24. The photochromic article of claim 1 wherein the substrate is selected from the group consisting of an uncolored substrate, a colored substrate, a photochromic substrate, a colored-photochromic substrate, and a linearly polarizing substrate.

25. A photochromic article comprising:

a substrate;

a primer layer comprising a first photochromic compound, the primer layer being on the substrate, and the first photochromic compound having a first unactivated state absorbance of greater than 0 at all wavelengths from 340nm to 380nm, and a first unactivated state end minimum absorbance wavelength of greater than 380 nm; and

a coating layer comprising a photochromic-dichroic compound, said coating layer being disposed on said primer layer, and said photochromic-dichroic compound having a second unactivated state absorbance greater than 0 at least a portion of wavelengths from 340nm to 380nm, and a second unactivated state end minimum absorbance wavelength greater than 340nm,

a topcoat layer comprising a second photochromic compound, the topcoat layer being disposed on the photochromic-dichroic layer, and the second photochromic compound having a third unactivated state absorbance greater than 0 at least a portion of the wavelengths from 330nm to 380nm, and a third unactivated state terminal minimum absorbance wavelength greater than 330nm,

wherein the third unactivated state end minimum absorbance wavelength is less than the second unactivated state end minimum absorbance wavelength and the second unactivated state end minimum absorbance wavelength is less than or equal to the first unactivated state end minimum absorbance wavelength.

26. The photochromic article of claim 25 wherein said second unactivated state terminal minimum absorbance wavelength is greater than 380 nm.

27. The photochromic article of claim 25, wherein said second unactivated state absorbance is greater than 0 at all wavelengths from 340nm to 380nm and said second unactivated state end minimum absorbance wavelength is greater than 380 nm.

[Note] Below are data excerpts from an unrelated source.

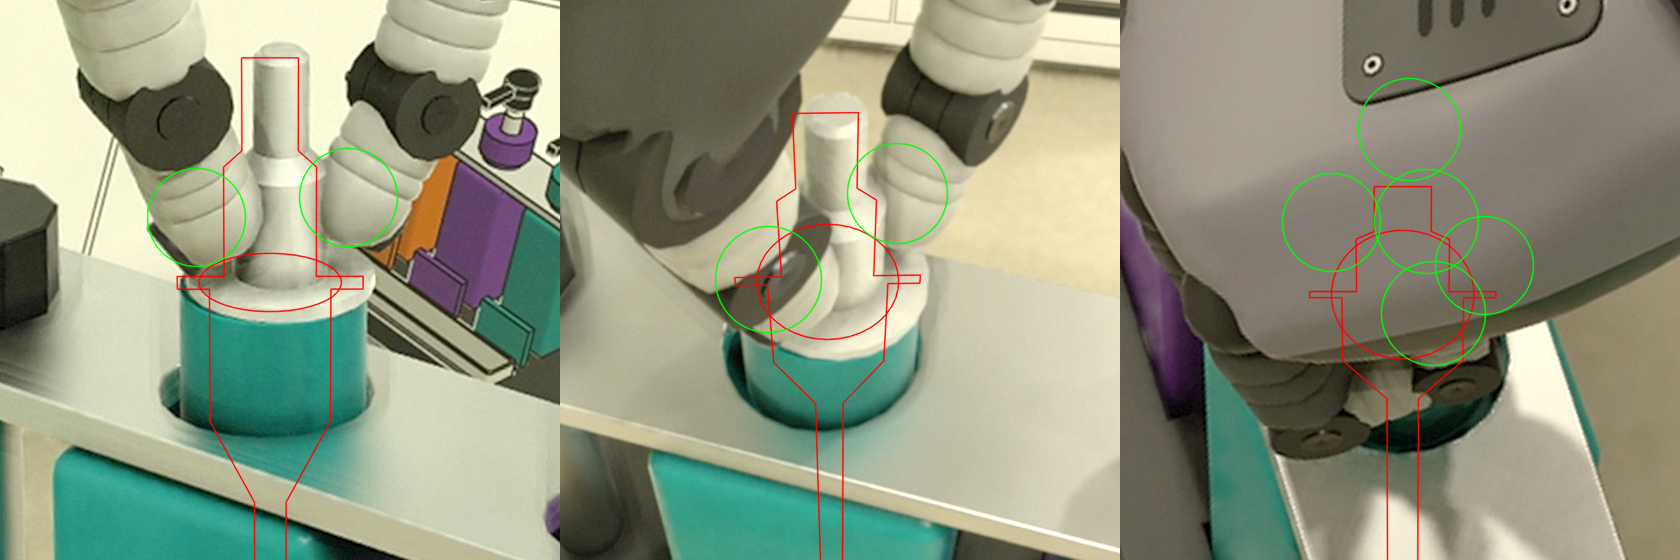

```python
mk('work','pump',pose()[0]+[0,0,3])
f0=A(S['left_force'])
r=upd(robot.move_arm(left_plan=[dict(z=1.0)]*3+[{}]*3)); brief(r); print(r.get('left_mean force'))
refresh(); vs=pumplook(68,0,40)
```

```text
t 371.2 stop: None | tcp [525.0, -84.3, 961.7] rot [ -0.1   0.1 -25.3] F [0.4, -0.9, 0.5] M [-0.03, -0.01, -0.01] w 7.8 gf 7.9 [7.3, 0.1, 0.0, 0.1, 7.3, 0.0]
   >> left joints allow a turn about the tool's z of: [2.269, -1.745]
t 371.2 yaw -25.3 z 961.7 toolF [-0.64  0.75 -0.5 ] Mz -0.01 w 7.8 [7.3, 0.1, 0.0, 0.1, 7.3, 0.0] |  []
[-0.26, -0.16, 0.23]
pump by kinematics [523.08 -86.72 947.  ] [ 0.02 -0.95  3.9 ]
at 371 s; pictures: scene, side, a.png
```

28. The photochromic article of claim 25 wherein,

the first unactivated state end minimum absorbance wavelength is greater than 380nm and less than or equal to 450nm,

said second unactivated state end minimum absorbance wavelength is greater than 340nm and less than or equal to 450nm, and

the third unactivated state end minimum absorbance wavelength is greater than 330nm and less than 380 nm.

29. The photochromic article of claim 28 wherein,

the third unactivated state absorbance is greater than 0 at least a portion of wavelengths from 330nm to less than 370nm, and

the third unactivated state end minimum absorbance wavelength is greater than 330nm and less than 370 nm.

30. The photochromic article of claim 25, wherein said second unactivated state terminal minimum absorbance wavelength is less than said first unactivated state terminal minimum absorbance wavelength.

31. The photochromic article of claim 25 wherein said photochromic article has a percent transmittance in the unactivated state of less than 5% at all wavelengths from 340nm to 380 nm.

32. The photochromic article of claim 25, wherein said first photochromic compound, said photochromic-dichroic compound, and said second photochromic compound are each independently selected from the group consisting of indeno-fused naphthopyrans, naphtho [1,2-b ] pyrans, naphtho [2,1-b ] pyrans, spirofluoreno [1,2-b ] pyrans, phenanthropyrans, quinopyrans, fluoranthenopyrans, spiropyrans, benzoxazines, phenoxazines, spiro (indolino) phenoxazines, spiro (indolino) pyridobenzoxazines, spiro (indolino) fluoranthenoxazines, spiro (indolino) quinolinooxazines, fulgides, fulgimides, diarylethenes, diarylalkylethenes, diarylalkenylethenes, thermally reversible photochromic compounds and non-thermally reversible photochromic compounds and mixtures thereof.

33. The photochromic article of claim 25, wherein said topcoat further comprises an ultraviolet light absorber.